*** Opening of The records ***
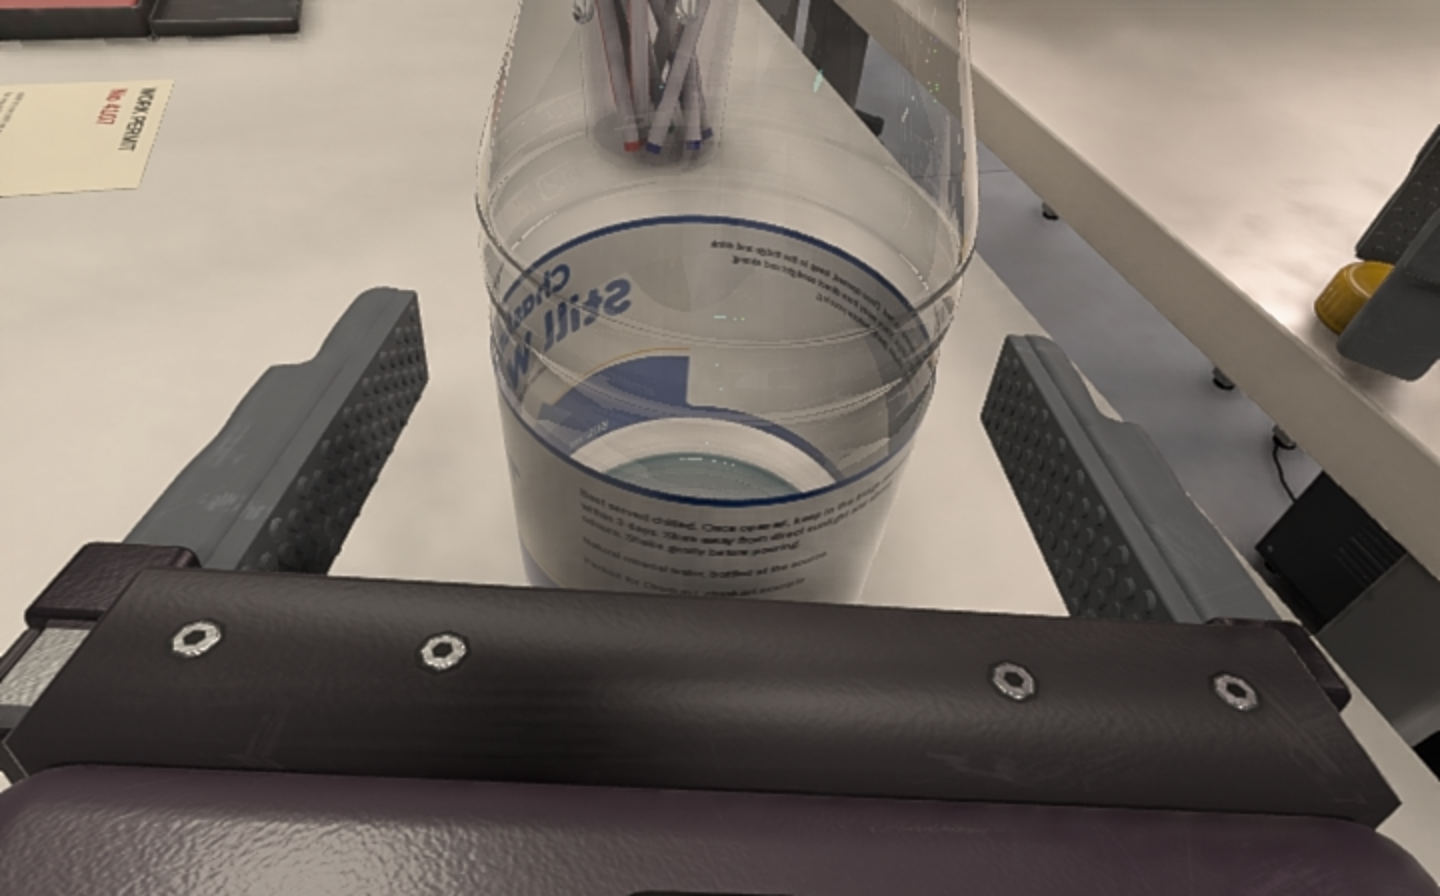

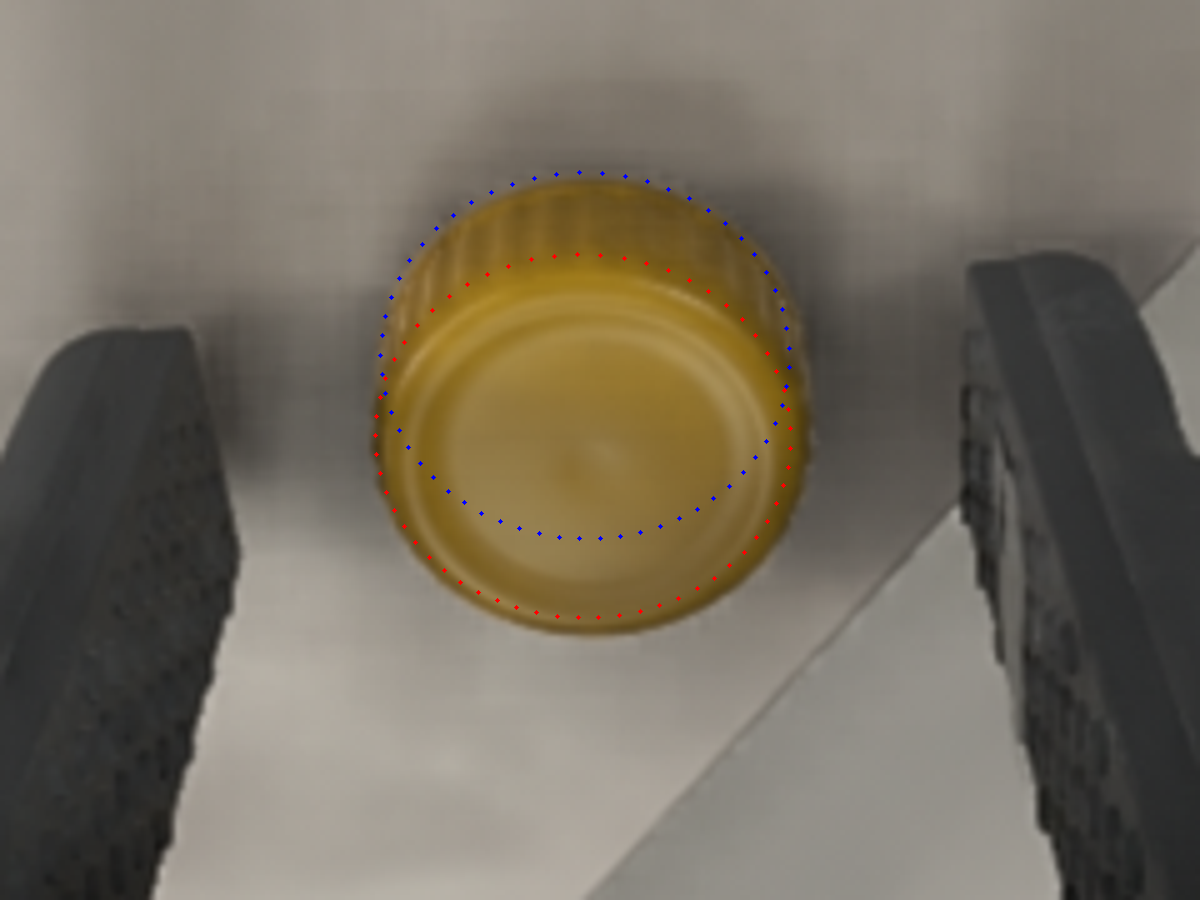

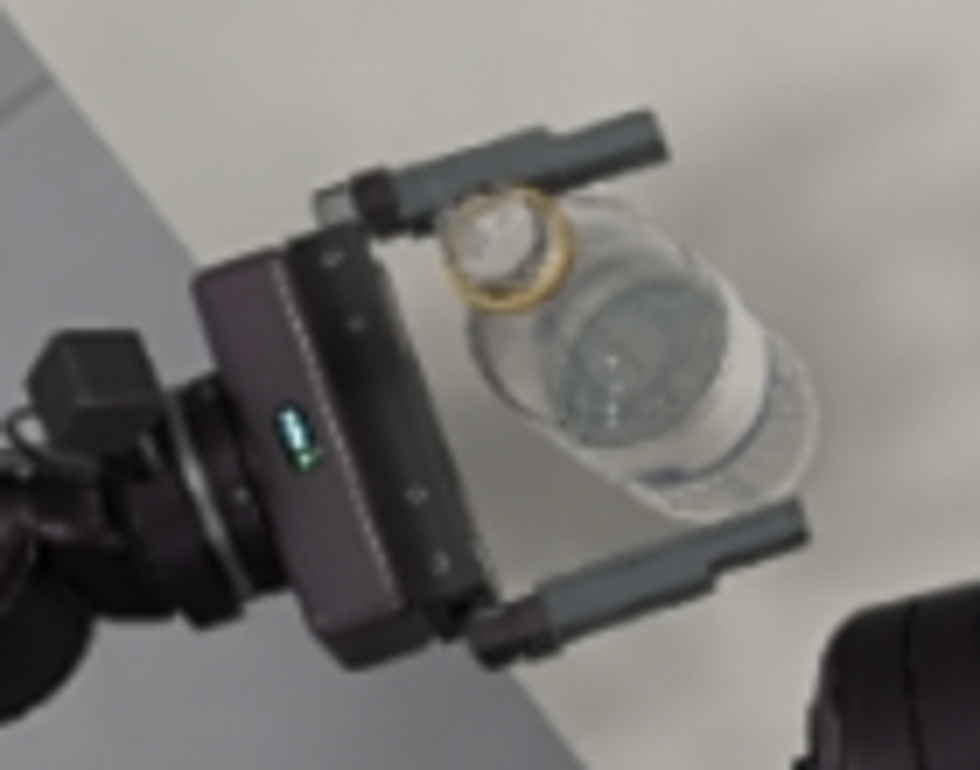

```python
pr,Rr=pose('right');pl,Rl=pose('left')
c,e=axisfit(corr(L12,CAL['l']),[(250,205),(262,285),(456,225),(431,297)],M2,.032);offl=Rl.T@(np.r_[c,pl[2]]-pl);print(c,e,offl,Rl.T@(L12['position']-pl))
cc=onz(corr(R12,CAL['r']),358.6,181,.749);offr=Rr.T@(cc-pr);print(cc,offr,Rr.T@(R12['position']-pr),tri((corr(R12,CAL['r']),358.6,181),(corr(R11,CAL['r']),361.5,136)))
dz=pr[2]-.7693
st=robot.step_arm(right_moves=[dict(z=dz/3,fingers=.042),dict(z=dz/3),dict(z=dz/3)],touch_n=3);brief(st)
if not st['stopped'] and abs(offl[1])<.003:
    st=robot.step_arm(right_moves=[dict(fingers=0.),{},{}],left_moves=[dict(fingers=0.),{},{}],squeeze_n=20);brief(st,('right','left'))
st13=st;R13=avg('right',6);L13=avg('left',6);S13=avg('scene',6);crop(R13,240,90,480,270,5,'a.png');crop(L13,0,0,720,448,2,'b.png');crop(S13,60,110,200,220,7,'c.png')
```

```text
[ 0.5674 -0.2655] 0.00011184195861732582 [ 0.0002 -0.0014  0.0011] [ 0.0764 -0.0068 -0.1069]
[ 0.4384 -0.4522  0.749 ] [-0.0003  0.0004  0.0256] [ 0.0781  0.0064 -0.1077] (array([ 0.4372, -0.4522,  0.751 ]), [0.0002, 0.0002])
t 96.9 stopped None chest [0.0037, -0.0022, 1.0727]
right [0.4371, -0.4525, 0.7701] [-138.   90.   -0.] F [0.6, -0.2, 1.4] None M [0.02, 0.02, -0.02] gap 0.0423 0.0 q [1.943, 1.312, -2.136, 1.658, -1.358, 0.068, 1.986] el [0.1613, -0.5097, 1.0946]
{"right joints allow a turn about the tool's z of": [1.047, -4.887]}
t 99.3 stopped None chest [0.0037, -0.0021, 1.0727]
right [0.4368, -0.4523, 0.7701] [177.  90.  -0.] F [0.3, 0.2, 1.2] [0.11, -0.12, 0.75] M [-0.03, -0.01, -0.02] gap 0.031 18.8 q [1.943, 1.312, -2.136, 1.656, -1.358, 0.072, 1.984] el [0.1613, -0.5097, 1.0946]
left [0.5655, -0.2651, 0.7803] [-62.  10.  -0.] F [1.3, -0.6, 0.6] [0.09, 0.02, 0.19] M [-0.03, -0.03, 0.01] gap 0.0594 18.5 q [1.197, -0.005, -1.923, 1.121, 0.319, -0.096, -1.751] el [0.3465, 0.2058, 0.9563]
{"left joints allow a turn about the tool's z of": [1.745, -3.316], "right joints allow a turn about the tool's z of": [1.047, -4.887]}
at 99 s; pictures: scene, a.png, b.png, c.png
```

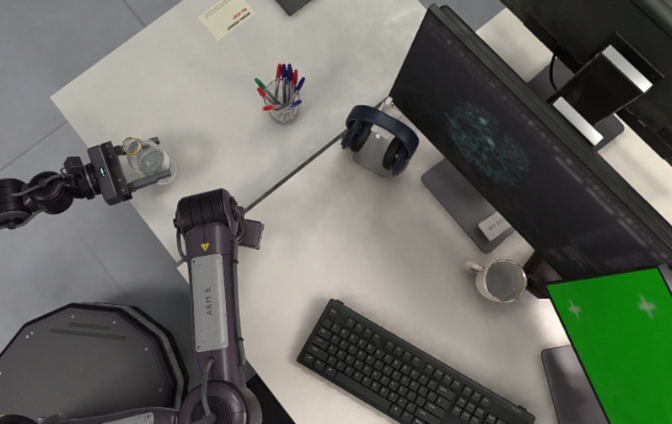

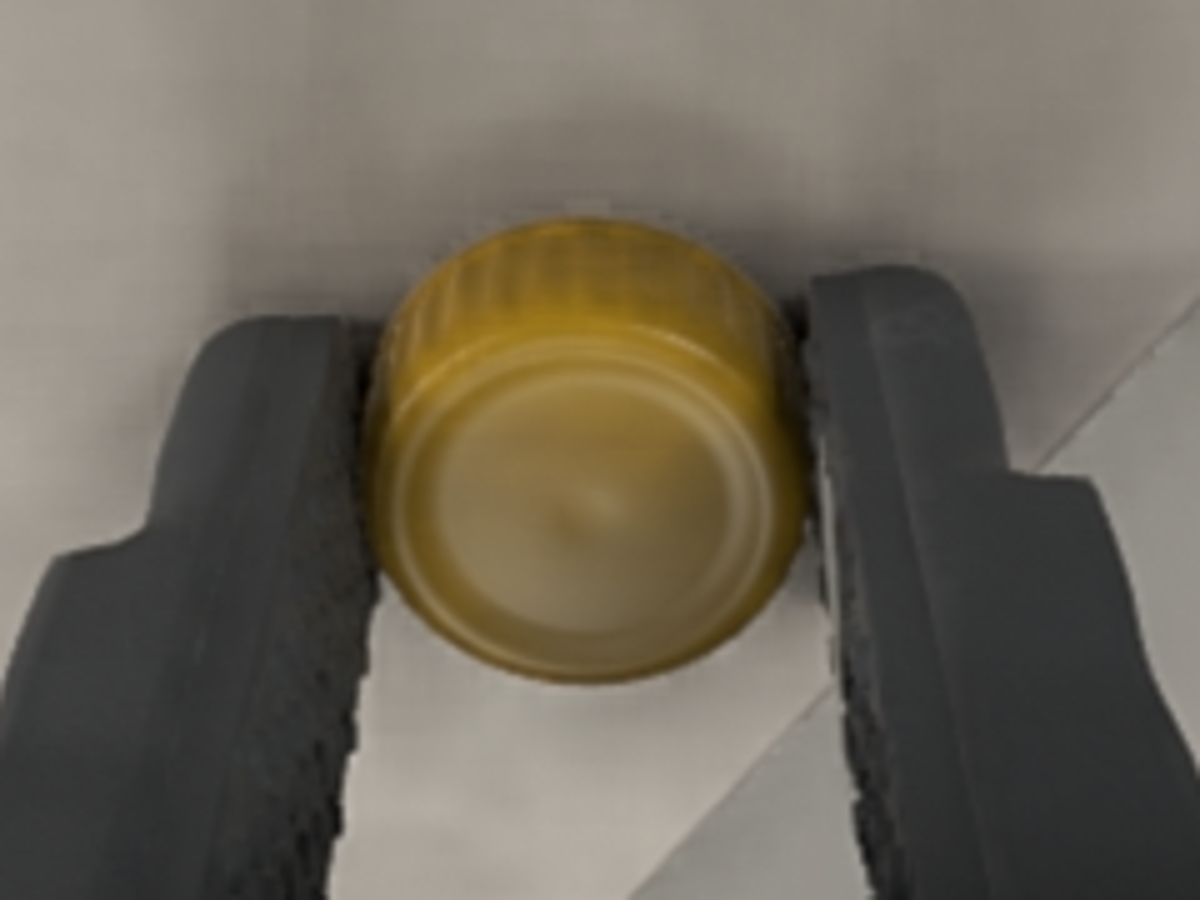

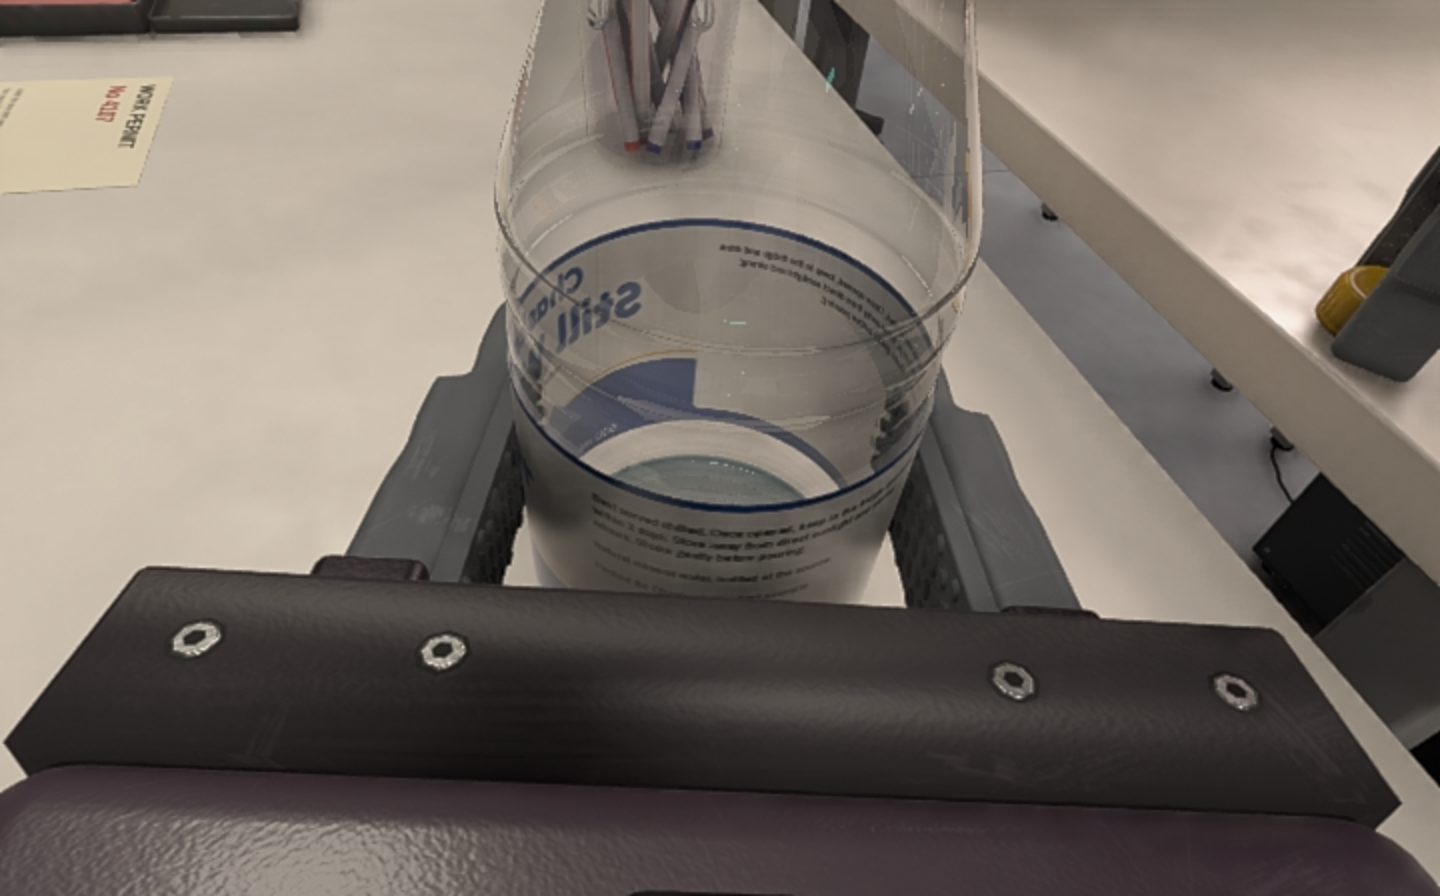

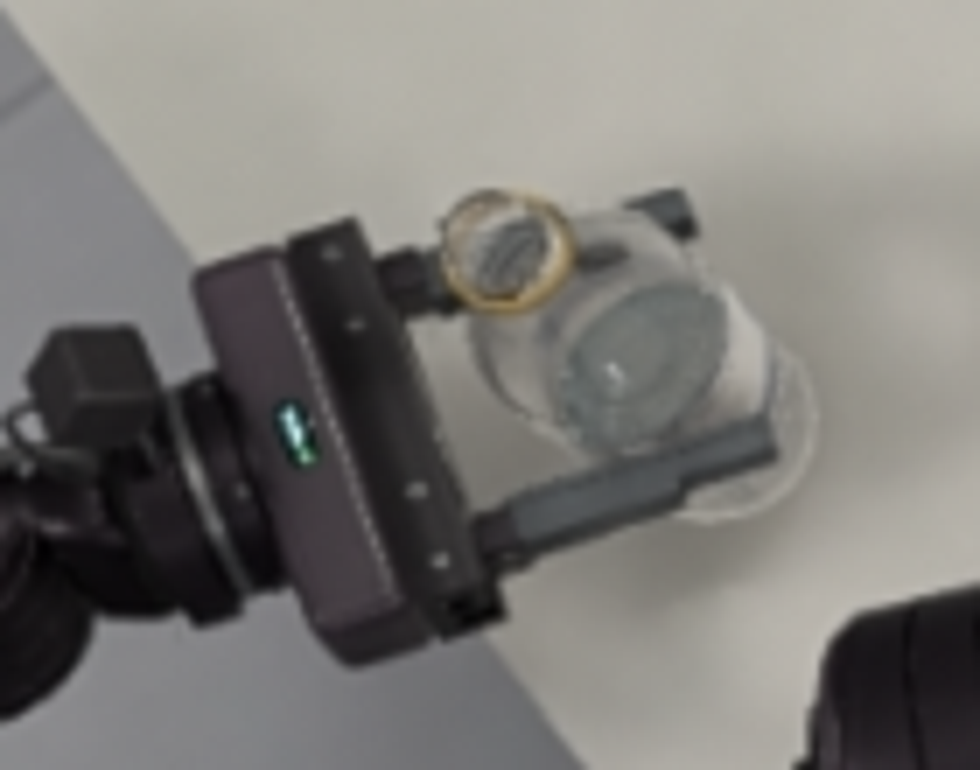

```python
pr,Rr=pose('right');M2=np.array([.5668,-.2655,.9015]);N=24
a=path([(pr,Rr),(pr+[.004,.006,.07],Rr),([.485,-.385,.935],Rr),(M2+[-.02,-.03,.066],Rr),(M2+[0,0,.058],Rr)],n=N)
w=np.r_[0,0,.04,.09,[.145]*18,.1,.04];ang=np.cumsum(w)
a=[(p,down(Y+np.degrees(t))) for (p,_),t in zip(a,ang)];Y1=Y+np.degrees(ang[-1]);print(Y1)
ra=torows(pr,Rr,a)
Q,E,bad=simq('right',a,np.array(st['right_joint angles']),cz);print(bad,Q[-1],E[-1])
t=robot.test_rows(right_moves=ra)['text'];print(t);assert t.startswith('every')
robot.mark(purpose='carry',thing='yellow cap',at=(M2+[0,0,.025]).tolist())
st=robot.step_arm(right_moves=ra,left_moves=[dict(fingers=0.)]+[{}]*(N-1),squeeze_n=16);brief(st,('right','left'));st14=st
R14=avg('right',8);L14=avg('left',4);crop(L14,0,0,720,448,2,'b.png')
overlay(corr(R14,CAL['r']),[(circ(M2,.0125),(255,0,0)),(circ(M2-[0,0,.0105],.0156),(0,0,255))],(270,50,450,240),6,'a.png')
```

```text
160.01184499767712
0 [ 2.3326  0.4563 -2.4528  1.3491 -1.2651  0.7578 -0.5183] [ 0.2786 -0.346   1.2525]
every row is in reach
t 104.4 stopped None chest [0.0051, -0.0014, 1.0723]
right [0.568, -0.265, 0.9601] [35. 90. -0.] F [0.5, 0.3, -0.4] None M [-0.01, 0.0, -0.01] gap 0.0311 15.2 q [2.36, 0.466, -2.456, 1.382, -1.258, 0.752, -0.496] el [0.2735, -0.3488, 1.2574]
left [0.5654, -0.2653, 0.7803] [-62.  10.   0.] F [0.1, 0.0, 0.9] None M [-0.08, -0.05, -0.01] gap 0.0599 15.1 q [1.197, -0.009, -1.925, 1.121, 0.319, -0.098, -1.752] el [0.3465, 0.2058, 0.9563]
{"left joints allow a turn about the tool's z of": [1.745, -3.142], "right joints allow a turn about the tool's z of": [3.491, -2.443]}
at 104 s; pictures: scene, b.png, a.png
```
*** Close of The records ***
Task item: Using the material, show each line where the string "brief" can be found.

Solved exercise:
st=robot.step_arm(right_moves=[dict(z=dz/3,fingers=.042),dict(z=dz/3),dict(z=dz/3)],touch_n=3);brief(st)
    st=robot.step_arm(right_moves=[dict(fingers=0.),{},{}],left_moves=[dict(fingers=0.),{},{}],squeeze_n=20);brief(st,('right','left'))
st=robot.step_arm(right_moves=ra,left_moves=[dict(fingers=0.)]+[{}]*(N-1),squeeze_n=16);brief(st,('right','left'));st14=st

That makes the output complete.